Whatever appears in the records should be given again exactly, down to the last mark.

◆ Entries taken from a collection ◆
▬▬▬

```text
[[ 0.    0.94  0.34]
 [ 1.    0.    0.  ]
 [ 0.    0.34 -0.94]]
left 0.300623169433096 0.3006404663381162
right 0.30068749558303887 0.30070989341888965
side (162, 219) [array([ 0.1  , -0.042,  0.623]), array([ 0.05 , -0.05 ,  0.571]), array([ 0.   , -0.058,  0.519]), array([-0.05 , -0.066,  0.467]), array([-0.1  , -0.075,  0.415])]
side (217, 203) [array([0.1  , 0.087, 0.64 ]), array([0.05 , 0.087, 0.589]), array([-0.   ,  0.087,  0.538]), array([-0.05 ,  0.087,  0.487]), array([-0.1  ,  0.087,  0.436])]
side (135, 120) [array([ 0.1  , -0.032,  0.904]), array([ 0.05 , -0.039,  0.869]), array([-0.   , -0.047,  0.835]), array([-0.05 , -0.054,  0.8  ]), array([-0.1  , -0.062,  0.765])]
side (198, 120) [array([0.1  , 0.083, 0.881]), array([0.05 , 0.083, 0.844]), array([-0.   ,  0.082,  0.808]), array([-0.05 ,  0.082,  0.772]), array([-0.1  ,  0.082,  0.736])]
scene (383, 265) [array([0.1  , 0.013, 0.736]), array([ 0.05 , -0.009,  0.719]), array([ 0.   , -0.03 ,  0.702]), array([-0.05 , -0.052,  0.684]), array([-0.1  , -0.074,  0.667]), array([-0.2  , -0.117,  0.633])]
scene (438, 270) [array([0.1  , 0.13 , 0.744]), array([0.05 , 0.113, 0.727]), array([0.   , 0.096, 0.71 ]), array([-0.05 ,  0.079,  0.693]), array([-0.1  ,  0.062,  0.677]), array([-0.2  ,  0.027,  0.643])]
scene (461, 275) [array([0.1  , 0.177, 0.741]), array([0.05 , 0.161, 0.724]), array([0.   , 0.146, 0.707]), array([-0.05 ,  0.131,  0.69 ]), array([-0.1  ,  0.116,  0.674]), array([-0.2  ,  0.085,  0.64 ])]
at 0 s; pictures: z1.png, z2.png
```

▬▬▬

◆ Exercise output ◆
```text
[[ 0.    0.94  0.34]
 [ 1.    0.    0.  ]
 [ 0.    0.34 -0.94]]
left 0.300623169433096 0.3006404663381162
right 0.30068749558303887 0.30070989341888965
side (162, 219) [array([ 0.1  , -0.042,  0.623]), array([ 0.05 , -0.05 ,  0.571]), array([ 0.   , -0.058,  0.519]), array([-0.05 , -0.066,  0.467]), array([-0.1  , -0.075,  0.415])]
side (217, 203) [array([0.1  , 0.087, 0.64 ]), array([0.05 , 0.087, 0.589]), array([-0.   ,  0.087,  0.538]), array([-0.05 ,  0.087,  0.487]), array([-0.1  ,  0.087,  0.436])]
side (135, 120) [array([ 0.1  , -0.032,  0.904]), array([ 0.05 , -0.039,  0.869]), array([-0.   , -0.047,  0.835]), array([-0.05 , -0.054,  0.8  ]), array([-0.1  , -0.062,  0.765])]
side (198, 120) [array([0.1  , 0.083, 0.881]), array([0.05 , 0.083, 0.844]), array([-0.   ,  0.082,  0.808]), array([-0.05 ,  0.082,  0.772]), array([-0.1  ,  0.082,  0.736])]
scene (383, 265) [array([0.1  , 0.013, 0.736]), array([ 0.05 , -0.009,  0.719]), array([ 0.   , -0.03 ,  0.702]), array([-0.05 , -0.052,  0.684]), array([-0.1  , -0.074,  0.667]), array([-0.2  , -0.117,  0.633])]
scene (438, 270) [array([0.1  , 0.13 , 0.744]), array([0.05 , 0.113, 0.727]), array([0.   , 0.096, 0.71 ]), array([-0.05 ,  0.079,  0.693]), array([-0.1  ,  0.062,  0.677]), array([-0.2  ,  0.027,  0.643])]
scene (461, 275) [array([0.1  , 0.177, 0.741]), array([0.05 , 0.161, 0.724]), array([0.   , 0.146, 0.707]), array([-0.05 ,  0.131,  0.69 ]), array([-0.1  ,  0.116,  0.674]), array([-0.2  ,  0.085,  0.64 ])]
at 0 s; pictures: z1.png, z2.png
```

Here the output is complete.